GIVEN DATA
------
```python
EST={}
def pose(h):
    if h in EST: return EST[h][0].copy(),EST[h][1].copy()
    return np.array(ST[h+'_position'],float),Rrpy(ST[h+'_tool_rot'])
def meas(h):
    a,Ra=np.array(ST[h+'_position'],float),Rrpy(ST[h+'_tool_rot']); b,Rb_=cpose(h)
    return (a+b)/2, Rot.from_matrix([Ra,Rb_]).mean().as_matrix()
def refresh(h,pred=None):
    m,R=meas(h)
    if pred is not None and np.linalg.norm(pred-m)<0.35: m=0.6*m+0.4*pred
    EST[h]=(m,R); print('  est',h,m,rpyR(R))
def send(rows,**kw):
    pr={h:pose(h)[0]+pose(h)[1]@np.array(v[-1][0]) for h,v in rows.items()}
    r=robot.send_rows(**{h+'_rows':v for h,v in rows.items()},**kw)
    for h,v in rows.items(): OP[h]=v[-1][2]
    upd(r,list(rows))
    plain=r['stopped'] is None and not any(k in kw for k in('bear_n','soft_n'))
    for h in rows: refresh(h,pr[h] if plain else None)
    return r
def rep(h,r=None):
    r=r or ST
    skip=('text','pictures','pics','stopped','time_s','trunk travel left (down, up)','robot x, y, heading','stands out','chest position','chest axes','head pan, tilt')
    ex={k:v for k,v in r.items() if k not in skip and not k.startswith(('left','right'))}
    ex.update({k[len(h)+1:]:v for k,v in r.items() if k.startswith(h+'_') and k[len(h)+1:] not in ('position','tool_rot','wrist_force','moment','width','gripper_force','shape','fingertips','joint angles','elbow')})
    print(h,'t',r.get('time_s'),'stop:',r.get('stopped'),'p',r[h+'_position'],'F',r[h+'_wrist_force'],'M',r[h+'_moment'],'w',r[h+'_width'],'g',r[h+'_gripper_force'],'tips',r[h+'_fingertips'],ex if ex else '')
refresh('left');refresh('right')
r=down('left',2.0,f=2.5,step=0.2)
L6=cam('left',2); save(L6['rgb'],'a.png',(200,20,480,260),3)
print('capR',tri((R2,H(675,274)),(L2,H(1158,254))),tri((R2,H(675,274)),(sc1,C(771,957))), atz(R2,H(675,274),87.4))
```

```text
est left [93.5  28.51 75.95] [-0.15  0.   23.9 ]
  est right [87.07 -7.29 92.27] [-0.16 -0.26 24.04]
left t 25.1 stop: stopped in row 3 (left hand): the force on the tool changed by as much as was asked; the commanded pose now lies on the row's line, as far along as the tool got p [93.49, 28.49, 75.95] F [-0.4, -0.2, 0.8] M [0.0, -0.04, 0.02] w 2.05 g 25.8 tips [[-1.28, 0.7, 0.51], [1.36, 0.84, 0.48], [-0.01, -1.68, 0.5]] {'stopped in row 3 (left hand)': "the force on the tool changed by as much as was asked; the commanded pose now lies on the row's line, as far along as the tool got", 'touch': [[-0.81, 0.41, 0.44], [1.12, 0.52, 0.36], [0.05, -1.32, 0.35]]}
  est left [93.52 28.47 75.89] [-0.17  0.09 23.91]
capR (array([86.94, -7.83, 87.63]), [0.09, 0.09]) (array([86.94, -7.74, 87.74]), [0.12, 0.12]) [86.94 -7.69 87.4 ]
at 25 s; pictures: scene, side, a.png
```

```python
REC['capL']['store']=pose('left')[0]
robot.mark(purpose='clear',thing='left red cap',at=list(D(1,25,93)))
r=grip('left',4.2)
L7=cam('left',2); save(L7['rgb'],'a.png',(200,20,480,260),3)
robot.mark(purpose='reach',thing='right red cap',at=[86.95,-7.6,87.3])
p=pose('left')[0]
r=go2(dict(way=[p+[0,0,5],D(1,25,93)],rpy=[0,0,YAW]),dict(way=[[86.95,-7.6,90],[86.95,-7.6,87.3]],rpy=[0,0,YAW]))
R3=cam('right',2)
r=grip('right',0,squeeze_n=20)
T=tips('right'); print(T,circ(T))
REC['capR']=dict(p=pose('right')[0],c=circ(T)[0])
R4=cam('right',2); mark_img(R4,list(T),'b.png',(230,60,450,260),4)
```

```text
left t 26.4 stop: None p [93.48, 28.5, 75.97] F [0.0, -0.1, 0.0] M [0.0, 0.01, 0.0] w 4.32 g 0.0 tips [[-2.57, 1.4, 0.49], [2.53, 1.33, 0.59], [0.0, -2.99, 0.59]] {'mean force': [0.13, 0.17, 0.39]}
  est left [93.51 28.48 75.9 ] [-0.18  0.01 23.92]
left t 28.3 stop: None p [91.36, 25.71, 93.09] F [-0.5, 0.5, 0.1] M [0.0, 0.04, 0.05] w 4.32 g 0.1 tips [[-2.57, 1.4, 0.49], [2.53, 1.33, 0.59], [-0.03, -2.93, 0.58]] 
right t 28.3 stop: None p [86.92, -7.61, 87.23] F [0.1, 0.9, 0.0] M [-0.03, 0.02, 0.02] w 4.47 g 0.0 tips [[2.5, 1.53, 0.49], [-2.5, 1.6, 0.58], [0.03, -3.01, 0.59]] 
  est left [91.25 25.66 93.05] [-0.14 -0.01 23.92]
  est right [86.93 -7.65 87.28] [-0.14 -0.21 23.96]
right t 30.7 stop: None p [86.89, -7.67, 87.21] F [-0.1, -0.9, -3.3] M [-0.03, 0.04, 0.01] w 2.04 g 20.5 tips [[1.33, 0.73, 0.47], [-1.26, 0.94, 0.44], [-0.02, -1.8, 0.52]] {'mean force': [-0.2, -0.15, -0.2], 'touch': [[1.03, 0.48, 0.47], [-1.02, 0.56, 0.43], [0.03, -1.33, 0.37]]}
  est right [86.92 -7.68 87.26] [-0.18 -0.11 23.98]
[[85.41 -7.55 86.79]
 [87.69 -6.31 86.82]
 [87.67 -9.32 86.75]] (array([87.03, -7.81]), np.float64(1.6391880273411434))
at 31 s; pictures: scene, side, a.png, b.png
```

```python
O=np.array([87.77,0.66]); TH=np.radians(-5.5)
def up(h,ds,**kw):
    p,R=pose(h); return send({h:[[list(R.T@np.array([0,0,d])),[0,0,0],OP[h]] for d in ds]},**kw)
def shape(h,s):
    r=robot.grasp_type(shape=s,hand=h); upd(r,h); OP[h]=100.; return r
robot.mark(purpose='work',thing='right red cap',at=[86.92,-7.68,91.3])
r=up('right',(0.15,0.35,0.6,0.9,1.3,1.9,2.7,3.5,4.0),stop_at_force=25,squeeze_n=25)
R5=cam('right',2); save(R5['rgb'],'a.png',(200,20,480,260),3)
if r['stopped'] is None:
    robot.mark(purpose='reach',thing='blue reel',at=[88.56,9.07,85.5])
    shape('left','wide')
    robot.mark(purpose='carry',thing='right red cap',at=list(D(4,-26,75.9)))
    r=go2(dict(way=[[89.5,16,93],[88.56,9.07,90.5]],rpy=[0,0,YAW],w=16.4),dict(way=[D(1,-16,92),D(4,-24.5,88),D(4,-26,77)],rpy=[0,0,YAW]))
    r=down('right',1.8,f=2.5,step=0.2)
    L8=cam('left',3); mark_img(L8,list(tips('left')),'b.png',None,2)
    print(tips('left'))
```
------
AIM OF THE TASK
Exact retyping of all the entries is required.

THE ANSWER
```python
EST={}
def pose(h):
    if h in EST: return EST[h][0].copy(),EST[h][1].copy()
    return np.array(ST[h+'_position'],float),Rrpy(ST[h+'_tool_rot'])
def meas(h):
    a,Ra=np.array(ST[h+'_position'],float),Rrpy(ST[h+'_tool_rot']); b,Rb_=cpose(h)
    return (a+b)/2, Rot.from_matrix([Ra,Rb_]).mean().as_matrix()
def refresh(h,pred=None):
    m,R=meas(h)
    if pred is not None and np.linalg.norm(pred-m)<0.35: m=0.6*m+0.4*pred
    EST[h]=(m,R); print('  est',h,m,rpyR(R))
def send(rows,**kw):
    pr={h:pose(h)[0]+pose(h)[1]@np.array(v[-1][0]) for h,v in rows.items()}
    r=robot.send_rows(**{h+'_rows':v for h,v in rows.items()},**kw)
    for h,v in rows.items(): OP[h]=v[-1][2]
    upd(r,list(rows))
    plain=r['stopped'] is None and not any(k in kw for k in('bear_n','soft_n'))
    for h in rows: refresh(h,pr[h] if plain else None)
    return r
def rep(h,r=None):
    r=r or ST
    skip=('text','pictures','pics','stopped','time_s','trunk travel left (down, up)','robot x, y, heading','stands out','chest position','chest axes','head pan, tilt')
    ex={k:v for k,v in r.items() if k not in skip and not k.startswith(('left','right'))}
    ex.update({k[len(h)+1:]:v for k,v in r.items() if k.startswith(h+'_') and k[len(h)+1:] not in ('position','tool_rot','wrist_force','moment','width','gripper_force','shape','fingertips','joint angles','elbow')})
    print(h,'t',r.get('time_s'),'stop:',r.get('stopped'),'p',r[h+'_position'],'F',r[h+'_wrist_force'],'M',r[h+'_moment'],'w',r[h+'_width'],'g',r[h+'_gripper_force'],'tips',r[h+'_fingertips'],ex if ex else '')
refresh('left');refresh('right')
r=down('left',2.0,f=2.5,step=0.2)
L6=cam('left',2); save(L6['rgb'],'a.png',(200,20,480,260),3)
print('capR',tri((R2,H(675,274)),(L2,H(1158,254))),tri((R2,H(675,274)),(sc1,C(771,957))), atz(R2,H(675,274),87.4))
```

```text
est left [93.5  28.51 75.95] [-0.15  0.   23.9 ]
  est right [87.07 -7.29 92.27] [-0.16 -0.26 24.04]
left t 25.1 stop: stopped in row 3 (left hand): the force on the tool changed by as much as was asked; the commanded pose now lies on the row's line, as far along as the tool got p [93.49, 28.49, 75.95] F [-0.4, -0.2, 0.8] M [0.0, -0.04, 0.02] w 2.05 g 25.8 tips [[-1.28, 0.7, 0.51], [1.36, 0.84, 0.48], [-0.01, -1.68, 0.5]] {'stopped in row 3 (left hand)': "the force on the tool changed by as much as was asked; the commanded pose now lies on the row's line, as far along as the tool got", 'touch': [[-0.81, 0.41, 0.44], [1.12, 0.52, 0.36], [0.05, -1.32, 0.35]]}
  est left [93.52 28.47 75.89] [-0.17  0.09 23.91]
capR (array([86.94, -7.83, 87.63]), [0.09, 0.09]) (array([86.94, -7.74, 87.74]), [0.12, 0.12]) [86.94 -7.69 87.4 ]
at 25 s; pictures: scene, side, a.png
```

```python
REC['capL']['store']=pose('left')[0]
robot.mark(purpose='clear',thing='left red cap',at=list(D(1,25,93)))
r=grip('left',4.2)
L7=cam('left',2); save(L7['rgb'],'a.png',(200,20,480,260),3)
robot.mark(purpose='reach',thing='right red cap',at=[86.95,-7.6,87.3])
p=pose('left')[0]
r=go2(dict(way=[p+[0,0,5],D(1,25,93)],rpy=[0,0,YAW]),dict(way=[[86.95,-7.6,90],[86.95,-7.6,87.3]],rpy=[0,0,YAW]))
R3=cam('right',2)
r=grip('right',0,squeeze_n=20)
T=tips('right'); print(T,circ(T))
REC['capR']=dict(p=pose('right')[0],c=circ(T)[0])
R4=cam('right',2); mark_img(R4,list(T),'b.png',(230,60,450,260),4)
```

```text
left t 26.4 stop: None p [93.48, 28.5, 75.97] F [0.0, -0.1, 0.0] M [0.0, 0.01, 0.0] w 4.32 g 0.0 tips [[-2.57, 1.4, 0.49], [2.53, 1.33, 0.59], [0.0, -2.99, 0.59]] {'mean force': [0.13, 0.17, 0.39]}
  est left [93.51 28.48 75.9 ] [-0.18  0.01 23.92]
left t 28.3 stop: None p [91.36, 25.71, 93.09] F [-0.5, 0.5, 0.1] M [0.0, 0.04, 0.05] w 4.32 g 0.1 tips [[-2.57, 1.4, 0.49], [2.53, 1.33, 0.59], [-0.03, -2.93, 0.58]] 
right t 28.3 stop: None p [86.92, -7.61, 87.23] F [0.1, 0.9, 0.0] M [-0.03, 0.02, 0.02] w 4.47 g 0.0 tips [[2.5, 1.53, 0.49], [-2.5, 1.6, 0.58], [0.03, -3.01, 0.59]] 
  est left [91.25 25.66 93.05] [-0.14 -0.01 23.92]
  est right [86.93 -7.65 87.28] [-0.14 -0.21 23.96]
right t 30.7 stop: None p [86.89, -7.67, 87.21] F [-0.1, -0.9, -3.3] M [-0.03, 0.04, 0.01] w 2.04 g 20.5 tips [[1.33, 0.73, 0.47], [-1.26, 0.94, 0.44], [-0.02, -1.8, 0.52]] {'mean force': [-0.2, -0.15, -0.2], 'touch': [[1.03, 0.48, 0.47], [-1.02, 0.56, 0.43], [0.03, -1.33, 0.37]]}
  est right [86.92 -7.68 87.26] [-0.18 -0.11 23.98]
[[85.41 -7.55 86.79]
 [87.69 -6.31 86.82]
 [87.67 -9.32 86.75]] (array([87.03, -7.81]), np.float64(1.6391880273411434))
at 31 s; pictures: scene, side, a.png, b.png
```

```python
O=np.array([87.77,0.66]); TH=np.radians(-5.5)
def up(h,ds,**kw):
    p,R=pose(h); return send({h:[[list(R.T@np.array([0,0,d])),[0,0,0],OP[h]] for d in ds]},**kw)
def shape(h,s):
    r=robot.grasp_type(shape=s,hand=h); upd(r,h); OP[h]=100.; return r
robot.mark(purpose='work',thing='right red cap',at=[86.92,-7.68,91.3])
r=up('right',(0.15,0.35,0.6,0.9,1.3,1.9,2.7,3.5,4.0),stop_at_force=25,squeeze_n=25)
R5=cam('right',2); save(R5['rgb'],'a.png',(200,20,480,260),3)
if r['stopped'] is None:
    robot.mark(purpose='reach',thing='blue reel',at=[88.56,9.07,85.5])
    shape('left','wide')
    robot.mark(purpose='carry',thing='right red cap',at=list(D(4,-26,75.9)))
    r=go2(dict(way=[[89.5,16,93],[88.56,9.07,90.5]],rpy=[0,0,YAW],w=16.4),dict(way=[D(1,-16,92),D(4,-24.5,88),D(4,-26,77)],rpy=[0,0,YAW]))
    r=down('right',1.8,f=2.5,step=0.2)
    L8=cam('left',3); mark_img(L8,list(tips('left')),'b.png',None,2)
    print(tips('left'))
```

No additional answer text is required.